By making public the fact that it has now moved the country’s agriculture sector to the top of its agenda (ahead of tourism) in terms of targeting foreign investment for the country, the Jamaica Promotions Corporation (JAMPRO), the country’s national investment and export promotion agency, has paraded its credentials for leading rather than following, insofar as setting an agenda for the country’s foreign investment pursuits in the period ahead is concerned.
JAMPRO, since its creation in 1988, has been the standout service and product promotion/marketing entity in the Caribbean, its successes winning Jamaica an enviable reputation for the aggressive and frankly, outstanding promotion of the country’s goods and services abroad, notably in major international markets.

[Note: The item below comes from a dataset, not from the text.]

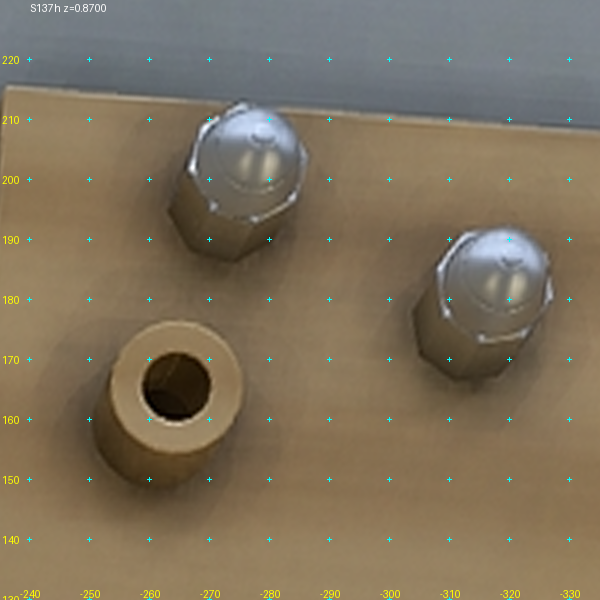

If the decision to place investment in agriculture ahead of tourism at this juncture may come as a surprise to some, it points to JAMPRO’s confidence in its ability to make an informed assessment of what the country’s investment priorities ought to be at any point in time and to give strategic direction to the dispersing of Jamaica’s investment-garnering effort.
Take the Guyana Marketing Corporation (GMC), whose responsibility, these past thirty five years, has been to provide “marketing services to stakeholders (farmers, agro-processors, exporters) of the non-traditional agricultural sector,” One might ask whether an agency so ideally positioned to simultaneously support both domestic and external product promotion could not as well be suitably expanded to play a role in helping to attract foreign investment in those same sectors, not least agro-processing.
JAMPRO works, it seems, because there is sufficient political confidence in its accomplishments which sometimes does not appear to be the case with some of the so-called semi-autonomous state-run agencies in Guyana where, invariably, there is a political minder peering over the entity’s shoulder.